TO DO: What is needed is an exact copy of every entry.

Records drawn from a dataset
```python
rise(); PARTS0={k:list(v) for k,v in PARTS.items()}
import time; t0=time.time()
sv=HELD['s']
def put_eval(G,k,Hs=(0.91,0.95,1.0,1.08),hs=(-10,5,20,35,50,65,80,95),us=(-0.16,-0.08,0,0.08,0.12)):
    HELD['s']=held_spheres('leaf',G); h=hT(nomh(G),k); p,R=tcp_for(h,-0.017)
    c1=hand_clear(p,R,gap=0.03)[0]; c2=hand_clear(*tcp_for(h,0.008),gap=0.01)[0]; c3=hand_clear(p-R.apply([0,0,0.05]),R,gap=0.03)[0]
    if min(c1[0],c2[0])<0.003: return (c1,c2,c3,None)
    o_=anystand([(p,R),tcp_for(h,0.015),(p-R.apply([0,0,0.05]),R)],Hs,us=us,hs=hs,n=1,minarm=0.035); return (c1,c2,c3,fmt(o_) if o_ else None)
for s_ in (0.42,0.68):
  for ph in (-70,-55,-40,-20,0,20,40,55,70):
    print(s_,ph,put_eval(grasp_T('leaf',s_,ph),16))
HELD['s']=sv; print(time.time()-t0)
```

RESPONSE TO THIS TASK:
```python
rise(); PARTS0={k:list(v) for k,v in PARTS.items()}
import time; t0=time.time()
sv=HELD['s']
def put_eval(G,k,Hs=(0.91,0.95,1.0,1.08),hs=(-10,5,20,35,50,65,80,95),us=(-0.16,-0.08,0,0.08,0.12)):
    HELD['s']=held_spheres('leaf',G); h=hT(nomh(G),k); p,R=tcp_for(h,-0.017)
    c1=hand_clear(p,R,gap=0.03)[0]; c2=hand_clear(*tcp_for(h,0.008),gap=0.01)[0]; c3=hand_clear(p-R.apply([0,0,0.05]),R,gap=0.03)[0]
    if min(c1[0],c2[0])<0.003: return (c1,c2,c3,None)
    o_=anystand([(p,R),tcp_for(h,0.015),(p-R.apply([0,0,0.05]),R)],Hs,us=us,hs=hs,n=1,minarm=0.035); return (c1,c2,c3,fmt(o_) if o_ else None)
for s_ in (0.42,0.68):
  for ph in (-70,-55,-40,-20,0,20,40,55,70):
    print(s_,ph,put_eval(grasp_T('leaf',s_,ph),16))
HELD['s']=sv; print(time.time()-t0)
```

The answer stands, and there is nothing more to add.